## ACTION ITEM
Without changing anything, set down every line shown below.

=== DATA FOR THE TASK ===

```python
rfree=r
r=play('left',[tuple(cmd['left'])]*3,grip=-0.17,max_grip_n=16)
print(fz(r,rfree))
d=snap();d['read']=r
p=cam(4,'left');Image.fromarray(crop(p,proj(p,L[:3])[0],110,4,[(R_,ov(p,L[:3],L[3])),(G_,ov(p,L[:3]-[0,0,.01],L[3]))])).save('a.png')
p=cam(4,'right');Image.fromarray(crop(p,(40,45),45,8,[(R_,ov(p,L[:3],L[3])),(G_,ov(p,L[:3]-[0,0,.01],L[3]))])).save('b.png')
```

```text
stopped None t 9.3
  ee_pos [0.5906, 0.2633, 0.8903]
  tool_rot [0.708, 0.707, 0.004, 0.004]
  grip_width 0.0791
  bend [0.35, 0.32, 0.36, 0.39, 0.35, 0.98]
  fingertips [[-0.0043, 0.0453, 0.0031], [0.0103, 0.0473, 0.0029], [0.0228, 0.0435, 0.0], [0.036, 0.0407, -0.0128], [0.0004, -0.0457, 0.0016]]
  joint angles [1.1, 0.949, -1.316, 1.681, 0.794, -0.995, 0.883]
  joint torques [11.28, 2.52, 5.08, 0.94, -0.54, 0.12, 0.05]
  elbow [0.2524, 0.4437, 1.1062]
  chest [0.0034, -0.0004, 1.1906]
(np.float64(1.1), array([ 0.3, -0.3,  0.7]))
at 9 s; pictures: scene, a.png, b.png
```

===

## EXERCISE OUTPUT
```python
rfree=r
r=play('left',[tuple(cmd['left'])]*3,grip=-0.17,max_grip_n=16)
print(fz(r,rfree))
d=snap();d['read']=r
p=cam(4,'left');Image.fromarray(crop(p,proj(p,L[:3])[0],110,4,[(R_,ov(p,L[:3],L[3])),(G_,ov(p,L[:3]-[0,0,.01],L[3]))])).save('a.png')
p=cam(4,'right');Image.fromarray(crop(p,(40,45),45,8,[(R_,ov(p,L[:3],L[3])),(G_,ov(p,L[:3]-[0,0,.01],L[3]))])).save('b.png')
```

```text
stopped None t 9.3
  ee_pos [0.5906, 0.2633, 0.8903]
  tool_rot [0.708, 0.707, 0.004, 0.004]
  grip_width 0.0791
  bend [0.35, 0.32, 0.36, 0.39, 0.35, 0.98]
  fingertips [[-0.0043, 0.0453, 0.0031], [0.0103, 0.0473, 0.0029], [0.0228, 0.0435, 0.0], [0.036, 0.0407, -0.0128], [0.0004, -0.0457, 0.0016]]
  joint angles [1.1, 0.949, -1.316, 1.681, 0.794, -0.995, 0.883]
  joint torques [11.28, 2.52, 5.08, 0.94, -0.54, 0.12, 0.05]
  elbow [0.2524, 0.4437, 1.1062]
  chest [0.0034, -0.0004, 1.1906]
(np.float64(1.1), array([ 0.3, -0.3,  0.7]))
at 9 s; pictures: scene, a.png, b.png
```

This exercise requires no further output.